Are you saying that the oyster is wrong to produce the pearl? Are you saying that it should go on being uncomfortable? If someone has a dissatisfaction with the way things then it is because for that person things are not perfect. If things are not perfect for one person, that means that not everybody is satisfied with them. If not everybody is satisfied then conditions are unsatisfactory, full stop. Some people say that they would rather be ignorant and happy than know more and be sad. But the problem is that you cannot be ignorant and happy, the ignorance prevents you from creating the happiness and leaves you with nothing. Creativity is not just “the result of dissatisfaction with the way things are”.

Unhappiness is the result of being unable to escape from a “dissatisfaction with the way things are”. Creativity is the only way to create knowledge, including the knowledge of how to become more happy. It can hardly be a good thing for everyone to be dissatisfied, yet not know how to deal with it, can it? That is unhappiness.

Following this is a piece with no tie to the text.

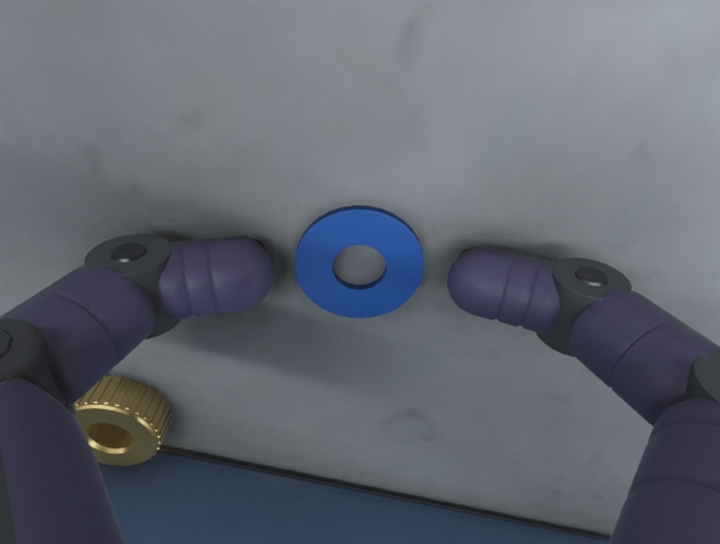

Sometimes force can (temporarily) make some people a little happier at the expense of the suffering of others. Creativity is desirable because it is the only way to make things better for everyone.

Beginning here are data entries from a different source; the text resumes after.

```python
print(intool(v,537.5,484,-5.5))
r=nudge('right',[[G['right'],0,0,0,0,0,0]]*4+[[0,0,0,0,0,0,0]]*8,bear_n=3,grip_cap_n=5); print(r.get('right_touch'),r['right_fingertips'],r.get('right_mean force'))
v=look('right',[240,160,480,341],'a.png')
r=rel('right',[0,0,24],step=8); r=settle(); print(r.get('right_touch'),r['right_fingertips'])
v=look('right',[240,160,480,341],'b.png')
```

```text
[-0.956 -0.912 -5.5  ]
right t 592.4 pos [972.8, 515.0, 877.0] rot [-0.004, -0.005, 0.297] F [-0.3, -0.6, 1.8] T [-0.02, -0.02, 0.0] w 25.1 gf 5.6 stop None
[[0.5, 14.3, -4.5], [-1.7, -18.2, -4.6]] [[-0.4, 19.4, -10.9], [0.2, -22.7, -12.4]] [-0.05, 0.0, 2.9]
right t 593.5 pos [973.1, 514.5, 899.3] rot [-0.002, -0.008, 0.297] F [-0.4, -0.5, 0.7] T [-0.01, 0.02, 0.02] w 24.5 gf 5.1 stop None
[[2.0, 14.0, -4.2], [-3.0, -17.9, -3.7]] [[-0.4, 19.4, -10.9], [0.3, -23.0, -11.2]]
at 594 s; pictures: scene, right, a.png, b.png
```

“Are creativity and intelligence related? They did a study of MENSA members years ago, in which they found that there was no difference in MENSA members compared to the general population in any respect but two. They had no fewer or more kids, no less or greater wealth or career success, no longer or shorter lives, no more or less education, no better or worse health, no longer or shorter marriages. They did score higher on IQ tests, of course; MENSA is limited to the top 2% of intelligence. The other difference was that they seemed to be open to a wider variety of sexual practices. Does that translate as happiness? Or does the study overall say that happiness and intelligence are unreleated?”

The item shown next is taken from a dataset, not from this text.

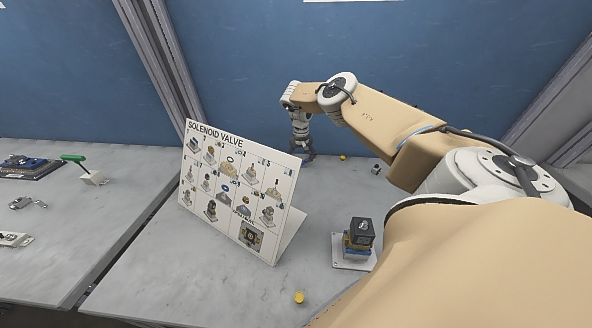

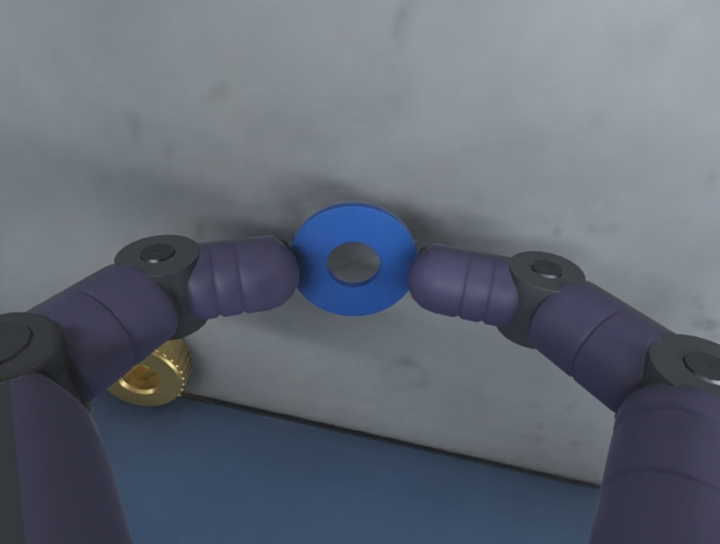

I never mentioned any relationship between creativity and intelligence! Regardless of whether there is a relationship or not, this does not affect whether coercion affects creativity or not. A person’s intelligence is irrelevant in regards to their rights. Intelligence in not important to this case, happiness is however, though I never said there was a direct relationship between creativity and happiness either. Creativity does not die out just because of unhappiness. When you are unhappy you tend to devote more of your creativity to protecting yourself, and therefore have less left over for positive purposes, including developing more creativity. What is really a big killer of creativity, is having your creativity harnessed for someone else’s purposes. This is something which both school and parents often try to do (E.G.1 “Now class, you will all draw this pear and I know that you can do it because I have seen you draw well by yourself.”, E.G.2 “Come on dear, draw the nice building, just for me. You draw such nice things on your own, why don’t you do the same for me?”), and the failure of the children/pupils to perform adequately is interpreted as laziness, or a lack of sufficient creativity.

I’m speaking from experience here. I used to be a keen artist, and I would draw almost everything I saw. But the combination of school art lessons, and my parents dragging me out on trips to see famous churches, and keeping me there until I drew them satisfactoraly (by their standards) has caused such a deep hatred of art to boil up in me, that I now find it hard to draw things for myself anymore. I have taken to leaving the room whenever anyone mentions how they so like my drawings, because I know what they will ask me to do, and I don’t have the willpower to say no, and the result is even more loss of creativity.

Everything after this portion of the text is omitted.